“As guerras do Brasil” e o resgate da História
“As guerras do Brasil” é o título de uma minissérie documentário da Netflix que deve ser vista por todos os brasileiros. São cinco episódios curtos, que nos apresentam pontos de vista que não correspondem à História oficial sobre cinco temas: a colonização e o massacre dos povos originários (os indígenas); a escravidão e o massacre dos negros; a Guerra do Paraguai; a revolução de 1930 que marcou o fim da “República Velha”; a “universidade do crime”, como é chamada a formação de falanges e comandos de criminosos no sistema previdenciário em vigor no país. A seguir algumas passagens desses episódios.
Sobre os povos originários, cuja população poderia chegar a quarenta milhões, e que até hoje chamamos de índios, que para os colonizadores povoariam as Índias, o documentário nos relata como foram vítimas até de inéditas guerras biológicas, dizimados pela varíola e outras doenças propositalmente disseminadas. E o papel dos bandeirantes, heróis oficiais que na verdade eram mercenários cruéis a serviço de inescrupulosos e ambiciosos poderosos.
Sobre a guerra aos negros trazidos da África, o documentário relata o esforço de exterminar os quilombos que se formaram após a “invasão” holandesa, que chegaram a reunir dezenas de milhares de negros foragidos e livres em bem organizadas comunidades.
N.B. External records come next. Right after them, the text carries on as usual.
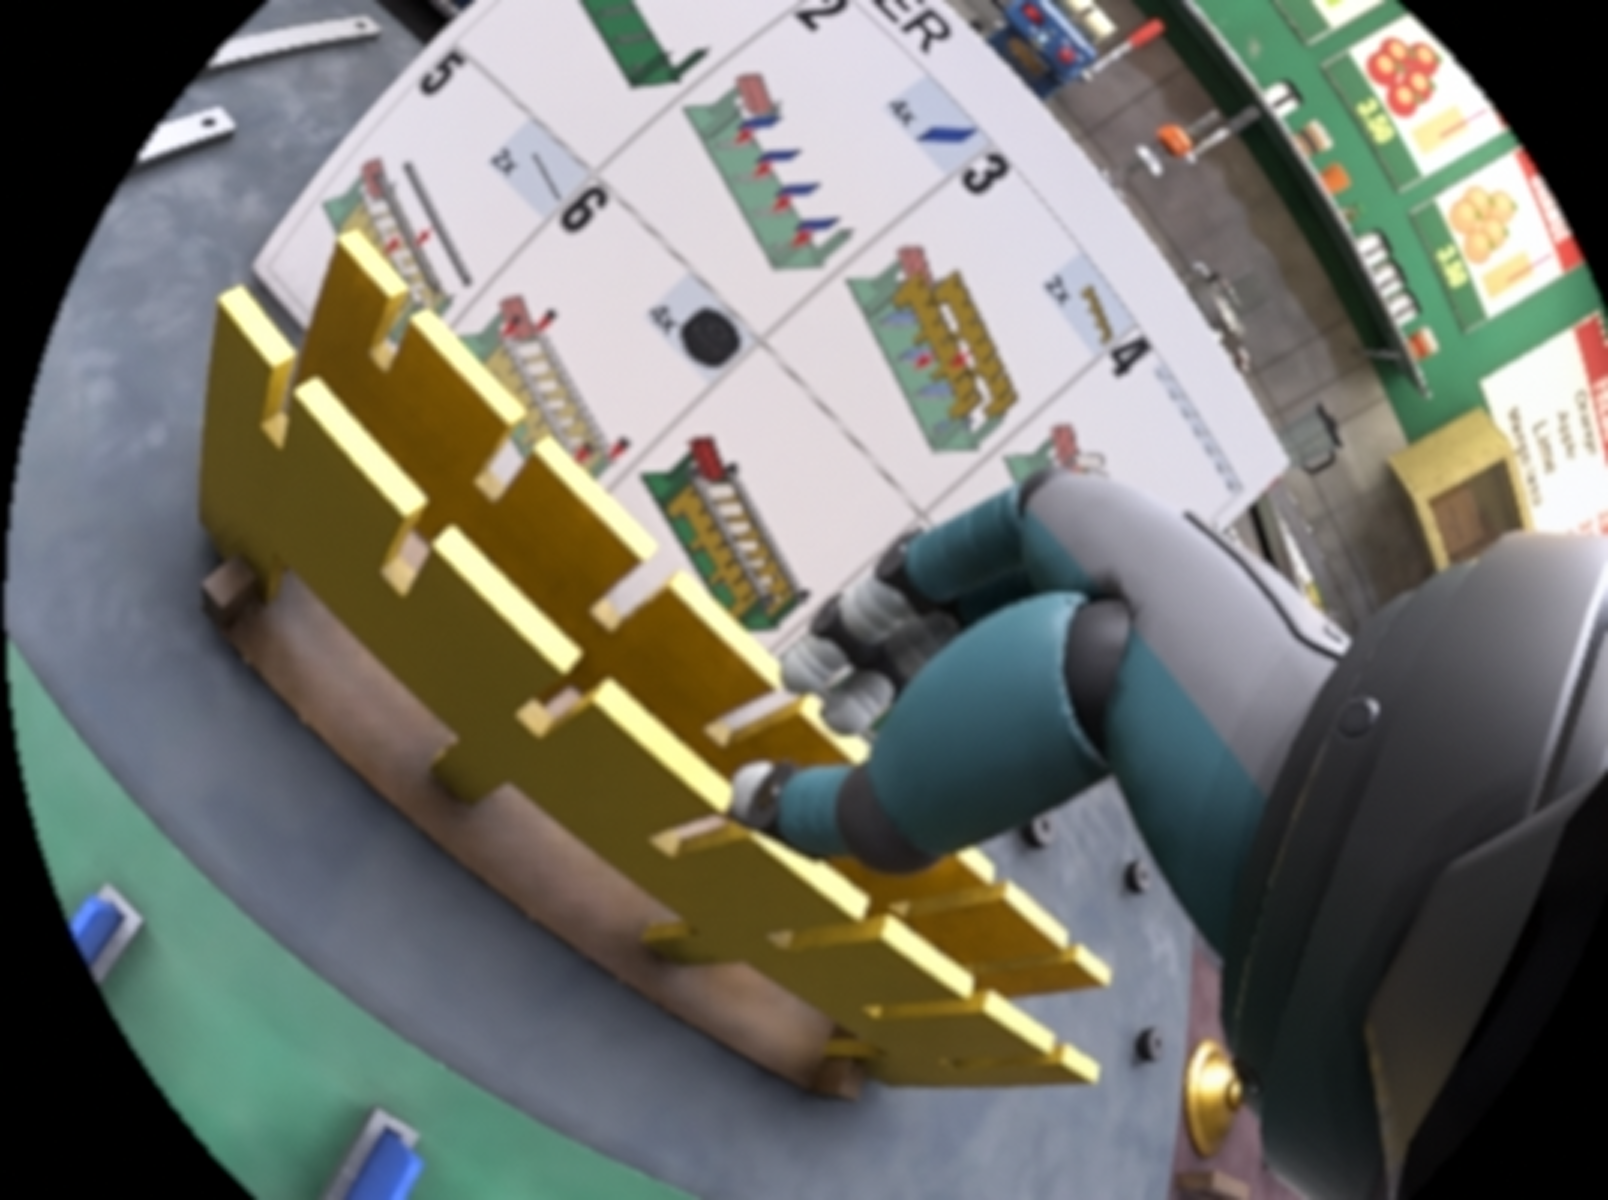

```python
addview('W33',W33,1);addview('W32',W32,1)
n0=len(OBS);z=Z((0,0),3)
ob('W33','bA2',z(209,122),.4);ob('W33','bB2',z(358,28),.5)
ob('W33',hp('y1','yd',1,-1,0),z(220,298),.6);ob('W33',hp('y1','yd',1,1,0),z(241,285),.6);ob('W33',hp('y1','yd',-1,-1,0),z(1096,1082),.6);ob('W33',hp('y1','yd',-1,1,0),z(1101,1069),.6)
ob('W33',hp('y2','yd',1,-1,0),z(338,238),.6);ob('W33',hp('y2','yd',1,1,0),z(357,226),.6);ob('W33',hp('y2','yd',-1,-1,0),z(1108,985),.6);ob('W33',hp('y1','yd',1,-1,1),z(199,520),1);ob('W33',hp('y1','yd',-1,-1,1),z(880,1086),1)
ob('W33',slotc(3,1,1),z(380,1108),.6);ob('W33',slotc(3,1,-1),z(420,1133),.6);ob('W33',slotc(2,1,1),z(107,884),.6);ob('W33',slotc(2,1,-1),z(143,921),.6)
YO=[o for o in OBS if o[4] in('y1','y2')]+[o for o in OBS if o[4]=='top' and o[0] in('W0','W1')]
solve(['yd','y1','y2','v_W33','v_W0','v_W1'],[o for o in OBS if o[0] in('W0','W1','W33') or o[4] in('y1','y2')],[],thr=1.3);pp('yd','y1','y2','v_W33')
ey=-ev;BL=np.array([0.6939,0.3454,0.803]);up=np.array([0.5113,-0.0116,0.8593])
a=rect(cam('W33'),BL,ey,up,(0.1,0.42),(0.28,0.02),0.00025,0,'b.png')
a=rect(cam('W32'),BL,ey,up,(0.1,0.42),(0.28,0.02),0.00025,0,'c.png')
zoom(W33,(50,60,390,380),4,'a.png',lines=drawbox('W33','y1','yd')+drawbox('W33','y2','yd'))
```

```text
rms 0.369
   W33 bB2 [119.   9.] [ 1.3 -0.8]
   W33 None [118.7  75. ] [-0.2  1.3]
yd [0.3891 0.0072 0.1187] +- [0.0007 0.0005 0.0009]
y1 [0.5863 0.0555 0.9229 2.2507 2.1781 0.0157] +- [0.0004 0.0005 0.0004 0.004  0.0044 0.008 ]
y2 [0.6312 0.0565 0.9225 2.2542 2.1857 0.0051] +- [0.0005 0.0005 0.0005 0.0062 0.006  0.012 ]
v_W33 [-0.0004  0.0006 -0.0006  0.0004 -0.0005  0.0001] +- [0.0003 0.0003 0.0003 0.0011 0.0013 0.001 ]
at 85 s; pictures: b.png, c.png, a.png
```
Os negros, essenciais para a economia da cana de açúcar, não eram considerados gente, mas animais de serviço.
Sobre a Guerra do Paraguai, episódio que me pareceu que poderia ter sido melhor esclarecido, nos relata o papel do Brasil ao dar início à guerra, quando interveio no governo do Uruguai. E a obstinação em prosseguir a guerra contra um país já destruído e com uma resistência enfraquecida liderada por um tirano ensandecido. O que não nos explica é o interesse da Inglaterra em deflagrar uma guerra que ao mesmo tempo lhe abriu rentáveis mercados de armas e equipamentos e aniquilou um país que ameaçava emancipar-se e atrapalhar-lhe interesses econômicos e geopolíticos.
Sobre a revolução de 1930, o documentário relata o movimento tenentista que a antecedeu, iniciado em 1922 com a “revolta do Forte de Copacabana”, quando dezoito verdadeiros heróis enfrentaram milhares de soldados num embate simbólico. Os dezoito mártires protestavam contra as fraudes eleitorais e a política viciada dominada por oligarquias que desprezavam o país e o povo. Foram massacrados, mas seu heroísmo iniciou o movimento tenentista que muito contribuiu para o fim da “república velha”.
O episódio “universidade do crime” nos relata a história da origem das falanges e comandos do crime organizado, que dos presídios alastrou-se para as periferias pobres, as polícias e a política. É uma história que vai muito além dos presídios e do crime comum.
Todos os episódios parecem transmitir-nos uma única mensagem: as guerras do Brasil permanecem declaradas nos dias de hoje. Não se trata de luta de classes, mas guerra de classes. Uma guerra de mais de quinhentos anos.